Der Umzug (Teil 4)

Oder auch: Der Hausverkauf, Teil 2. 🙂 Nachdem wir also ein Käuferangebot angenommen hatten geht die Geschichte in die nächste Runde, und diese beinhaltet:

  • eine Termiteninspektion (im Land der Holzständerbauweise eine unbedingte Notwendigkeit) – diese verlief problemlos, sprich, das Häusl ist schädlingsfrei
  • eine „Home Inspection“ bei der Käufer und ein Sachverständiger (oder jedenfalls sollte es einer sein) das Haus, die Installationen usw. auf Herz und Nieren prüfen
  • die Beseitigung etwaiger Mängel, die der Sachverständige festgestellt hat.

Der Herr Home Inspector war leider nicht unbedingt der hellste und stellt bei uns einen angeblichen Druckstoß („Water Hammer“) fest, der keiner war. Die Kaltwasserleitung verursachte wohl unter merkwürdigsten Umständen die ich erstmal nicht reproduzieren konnte Vibrationen – und der Herr Hausinspizierer meinte, das sei ein Druckstoß (Schwachsinn). Da die Häuser hier ja nicht gemauert sind verlaufen die Wasserrohre in den Zwischenräumen der Wandbeplankungen (Gipskarton und/oder OSB), und solche Vibrationen sind dann entsprechend laut. ratatatatatatatatatatatatatatataatata 😀

Nachdem es mir dann doch irgendwie gelungen war die Vibration zu reproduzieren (wenn man den Zulauf unter dem Waschbecken auf- und zudreht während das Wasser läuft konnte man sie hervorrufen) haben wir einen Klempner* gebeten, sich das anzuschauen. Der hat sich natürlich schlappgelacht, den Zulauf komplett aufgedreht (wenn man den Wasserfluß reduzierte hat der verringerte Durchlauf mit dem Wasserdruck zusammen die Vibration erzeugt), und eine Rechnung über $70 geschrieben. Immerhin hatten wir damit ein Dokument, dass sich darum gekümmert wurde. Abgehakt.

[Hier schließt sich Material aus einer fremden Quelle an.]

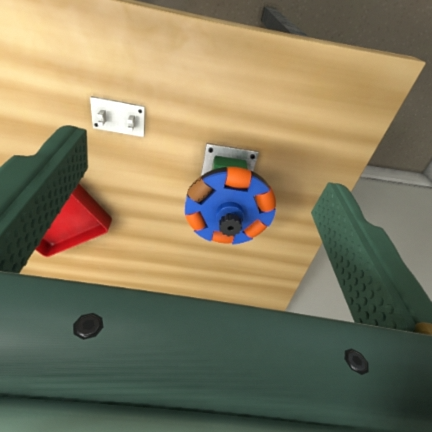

Unsere Käuferin war dann auch noch der Meinung, dass die älteren Fliegengitter vor zwei der Fenster ein Sicherheitsrisiko (!) darstellten – ich erkläre das jetzt mal nicht weiter. Im Baumarkt gibt es für $20 ein Fliegengitterreparaturset und ich habe die beiden Fliegengitter erneuert. Ende.

Zuguterletzt waren im Bericht des Herrn Inschpecktörs noch die mangelhaften Kohlenmonoxid-Detektoren vermerkt. Eine neuere Reglementierung (die nach dem Bau unseren Reihenhauses in Kraft trat) sieht nämlich vor, dass diese jetzt in jedem Stockwerk vorhanden sein müssen. Also auf zum Baumarkt, drei von den Nachrüstdingern für die Steckdose gekauft, zusammen $75, alles in Butter.

Nachdem die Mängel beseitigt sind ist es für den Käufer dann an der Zeit in Aktion zu treten und die erste Anzahlung endgültig freizugeben (üblich ist, dass der Käufer sofort eine Anzahlung macht, diese aber für rund 2 Wochen unverbindlich bleibt, d. h. der Käufer könnte dann zurücktreten und die Anzahlung zurückbekommen).

Das hat auch fast fristgerecht geklappt, und danach ist es an der Treuhandfirma, einen Berg an Unterlagen zu produzieren, die Übertragung des Besitzes zu veranlassen, usw. usf. – das kostet natürlich eine Gebühr, ist aber gefühlt etwa 1000x einfacher als den ganzen Scheiß selbst zu machen. 🙂

Wir konnten uns derweil auf die Suche nach einem neuen Häuschen konzentrieren. Und davon dann im nächsten Teil.


*) Sprachnerd-Anmerkung: das englische Wort für Klempner ist „Plumber“, was auf das lateinische Wort für Blei, „Plumbum“ zurückgeht – ganz ganz früher waren die Wasserleitungen ja mal aus Blei. Bis man merkte, dass das nicht so gesund ist.